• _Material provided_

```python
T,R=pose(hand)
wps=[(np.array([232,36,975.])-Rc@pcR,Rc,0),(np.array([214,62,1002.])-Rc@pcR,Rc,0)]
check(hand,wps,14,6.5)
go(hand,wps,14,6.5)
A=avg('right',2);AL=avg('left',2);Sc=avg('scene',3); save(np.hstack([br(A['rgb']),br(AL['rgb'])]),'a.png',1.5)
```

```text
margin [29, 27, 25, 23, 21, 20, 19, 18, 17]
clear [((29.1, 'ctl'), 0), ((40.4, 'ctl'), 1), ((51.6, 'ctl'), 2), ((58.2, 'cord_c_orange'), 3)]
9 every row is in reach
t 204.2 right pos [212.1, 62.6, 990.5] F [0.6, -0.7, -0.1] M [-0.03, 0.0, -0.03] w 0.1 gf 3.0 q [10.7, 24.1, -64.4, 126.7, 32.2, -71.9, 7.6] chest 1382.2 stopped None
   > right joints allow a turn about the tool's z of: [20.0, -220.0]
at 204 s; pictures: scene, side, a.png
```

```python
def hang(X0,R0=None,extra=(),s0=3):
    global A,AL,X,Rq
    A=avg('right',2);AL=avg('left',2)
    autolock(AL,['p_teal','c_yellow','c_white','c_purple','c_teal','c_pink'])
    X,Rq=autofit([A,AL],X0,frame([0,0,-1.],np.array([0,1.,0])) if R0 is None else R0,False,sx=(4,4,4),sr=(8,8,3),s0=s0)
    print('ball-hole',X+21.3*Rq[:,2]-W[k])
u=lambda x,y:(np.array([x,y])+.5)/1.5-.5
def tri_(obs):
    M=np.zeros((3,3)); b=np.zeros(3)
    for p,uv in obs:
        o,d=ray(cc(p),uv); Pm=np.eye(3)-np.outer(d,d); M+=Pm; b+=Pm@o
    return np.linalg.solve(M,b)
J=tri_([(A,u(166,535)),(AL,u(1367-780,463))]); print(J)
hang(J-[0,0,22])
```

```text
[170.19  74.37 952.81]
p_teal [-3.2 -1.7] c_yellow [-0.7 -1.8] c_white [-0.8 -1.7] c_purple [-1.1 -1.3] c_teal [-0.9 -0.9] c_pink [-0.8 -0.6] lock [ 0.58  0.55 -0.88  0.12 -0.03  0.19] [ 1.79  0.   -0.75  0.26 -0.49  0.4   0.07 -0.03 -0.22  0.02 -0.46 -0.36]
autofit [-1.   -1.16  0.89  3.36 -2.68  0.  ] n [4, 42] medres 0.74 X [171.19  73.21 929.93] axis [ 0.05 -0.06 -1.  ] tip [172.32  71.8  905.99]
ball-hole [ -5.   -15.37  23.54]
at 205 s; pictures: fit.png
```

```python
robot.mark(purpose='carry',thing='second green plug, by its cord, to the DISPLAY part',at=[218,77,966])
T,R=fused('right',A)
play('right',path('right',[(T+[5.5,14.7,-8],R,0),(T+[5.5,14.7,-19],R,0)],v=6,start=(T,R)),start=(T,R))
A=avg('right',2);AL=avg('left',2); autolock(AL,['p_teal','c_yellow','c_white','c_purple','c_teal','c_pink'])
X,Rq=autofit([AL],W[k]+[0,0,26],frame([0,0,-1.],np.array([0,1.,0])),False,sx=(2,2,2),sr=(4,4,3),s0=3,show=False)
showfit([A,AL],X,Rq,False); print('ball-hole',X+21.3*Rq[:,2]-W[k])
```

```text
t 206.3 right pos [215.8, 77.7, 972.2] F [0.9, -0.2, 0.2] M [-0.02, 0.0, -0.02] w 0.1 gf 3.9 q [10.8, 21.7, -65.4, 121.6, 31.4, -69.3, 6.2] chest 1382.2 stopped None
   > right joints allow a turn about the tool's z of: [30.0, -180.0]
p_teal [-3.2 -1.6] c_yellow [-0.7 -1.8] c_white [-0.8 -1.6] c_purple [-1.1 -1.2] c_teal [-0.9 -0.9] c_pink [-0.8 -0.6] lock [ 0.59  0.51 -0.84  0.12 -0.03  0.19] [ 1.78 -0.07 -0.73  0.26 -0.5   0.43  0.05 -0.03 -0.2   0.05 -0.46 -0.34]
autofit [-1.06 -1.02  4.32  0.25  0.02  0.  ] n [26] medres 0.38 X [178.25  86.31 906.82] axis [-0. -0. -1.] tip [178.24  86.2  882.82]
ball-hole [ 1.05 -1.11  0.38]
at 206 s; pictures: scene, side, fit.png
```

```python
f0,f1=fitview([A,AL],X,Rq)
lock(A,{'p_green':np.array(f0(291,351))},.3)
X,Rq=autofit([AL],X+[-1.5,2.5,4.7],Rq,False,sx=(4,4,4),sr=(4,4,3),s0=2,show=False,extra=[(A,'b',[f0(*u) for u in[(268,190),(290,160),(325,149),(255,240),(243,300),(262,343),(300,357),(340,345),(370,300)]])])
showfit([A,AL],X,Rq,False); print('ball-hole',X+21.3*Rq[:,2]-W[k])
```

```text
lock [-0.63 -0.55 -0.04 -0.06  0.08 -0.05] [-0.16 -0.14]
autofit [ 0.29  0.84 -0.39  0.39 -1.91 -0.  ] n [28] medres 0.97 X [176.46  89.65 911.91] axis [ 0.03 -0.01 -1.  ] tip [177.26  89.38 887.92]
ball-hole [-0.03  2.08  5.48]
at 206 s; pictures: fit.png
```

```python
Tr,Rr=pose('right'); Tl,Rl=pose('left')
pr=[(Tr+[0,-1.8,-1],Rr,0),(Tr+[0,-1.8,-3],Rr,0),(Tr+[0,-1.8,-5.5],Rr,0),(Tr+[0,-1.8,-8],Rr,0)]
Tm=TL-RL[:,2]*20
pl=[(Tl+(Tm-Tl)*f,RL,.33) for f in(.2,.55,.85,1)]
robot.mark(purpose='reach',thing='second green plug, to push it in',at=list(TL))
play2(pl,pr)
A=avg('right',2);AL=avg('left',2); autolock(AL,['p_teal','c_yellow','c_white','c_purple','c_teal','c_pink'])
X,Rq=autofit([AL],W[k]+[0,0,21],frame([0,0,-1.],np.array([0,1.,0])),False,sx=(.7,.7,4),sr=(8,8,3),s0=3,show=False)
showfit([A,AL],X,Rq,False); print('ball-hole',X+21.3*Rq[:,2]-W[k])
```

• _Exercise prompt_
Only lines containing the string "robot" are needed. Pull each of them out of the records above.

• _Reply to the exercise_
robot.mark(purpose='carry',thing='second green plug, by its cord, to the DISPLAY part',at=[218,77,966])
robot.mark(purpose='reach',thing='second green plug, to push it in',at=list(TL))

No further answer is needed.